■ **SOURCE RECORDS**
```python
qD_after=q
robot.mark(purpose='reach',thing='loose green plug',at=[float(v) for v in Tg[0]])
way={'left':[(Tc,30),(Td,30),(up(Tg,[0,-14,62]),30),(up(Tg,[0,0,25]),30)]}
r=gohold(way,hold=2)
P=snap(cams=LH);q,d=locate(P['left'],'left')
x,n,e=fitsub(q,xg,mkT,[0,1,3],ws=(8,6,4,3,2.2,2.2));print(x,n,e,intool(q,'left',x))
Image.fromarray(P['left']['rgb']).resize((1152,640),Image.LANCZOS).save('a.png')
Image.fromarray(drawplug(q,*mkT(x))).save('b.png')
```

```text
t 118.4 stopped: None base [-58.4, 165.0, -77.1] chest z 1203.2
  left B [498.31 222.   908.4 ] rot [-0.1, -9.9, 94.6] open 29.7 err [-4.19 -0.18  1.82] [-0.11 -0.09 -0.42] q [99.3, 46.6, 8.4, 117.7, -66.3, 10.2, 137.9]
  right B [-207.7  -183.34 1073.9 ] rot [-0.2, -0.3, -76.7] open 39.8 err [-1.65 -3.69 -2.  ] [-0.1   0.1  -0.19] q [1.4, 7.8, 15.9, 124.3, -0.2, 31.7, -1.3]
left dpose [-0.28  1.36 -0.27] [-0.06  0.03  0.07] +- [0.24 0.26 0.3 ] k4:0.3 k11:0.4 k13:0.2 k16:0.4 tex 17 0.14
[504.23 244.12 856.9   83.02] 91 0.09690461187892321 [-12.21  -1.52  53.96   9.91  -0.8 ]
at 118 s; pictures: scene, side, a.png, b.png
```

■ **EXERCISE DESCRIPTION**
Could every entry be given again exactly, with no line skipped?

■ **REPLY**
```python
qD_after=q
robot.mark(purpose='reach',thing='loose green plug',at=[float(v) for v in Tg[0]])
way={'left':[(Tc,30),(Td,30),(up(Tg,[0,-14,62]),30),(up(Tg,[0,0,25]),30)]}
r=gohold(way,hold=2)
P=snap(cams=LH);q,d=locate(P['left'],'left')
x,n,e=fitsub(q,xg,mkT,[0,1,3],ws=(8,6,4,3,2.2,2.2));print(x,n,e,intool(q,'left',x))
Image.fromarray(P['left']['rgb']).resize((1152,640),Image.LANCZOS).save('a.png')
Image.fromarray(drawplug(q,*mkT(x))).save('b.png')
```

```text
t 118.4 stopped: None base [-58.4, 165.0, -77.1] chest z 1203.2
  left B [498.31 222.   908.4 ] rot [-0.1, -9.9, 94.6] open 29.7 err [-4.19 -0.18  1.82] [-0.11 -0.09 -0.42] q [99.3, 46.6, 8.4, 117.7, -66.3, 10.2, 137.9]
  right B [-207.7  -183.34 1073.9 ] rot [-0.2, -0.3, -76.7] open 39.8 err [-1.65 -3.69 -2.  ] [-0.1   0.1  -0.19] q [1.4, 7.8, 15.9, 124.3, -0.2, 31.7, -1.3]
left dpose [-0.28  1.36 -0.27] [-0.06  0.03  0.07] +- [0.24 0.26 0.3 ] k4:0.3 k11:0.4 k13:0.2 k16:0.4 tex 17 0.14
[504.23 244.12 856.9   83.02] 91 0.09690461187892321 [-12.21  -1.52  53.96   9.91  -0.8 ]
at 118 s; pictures: scene, side, a.png, b.png
```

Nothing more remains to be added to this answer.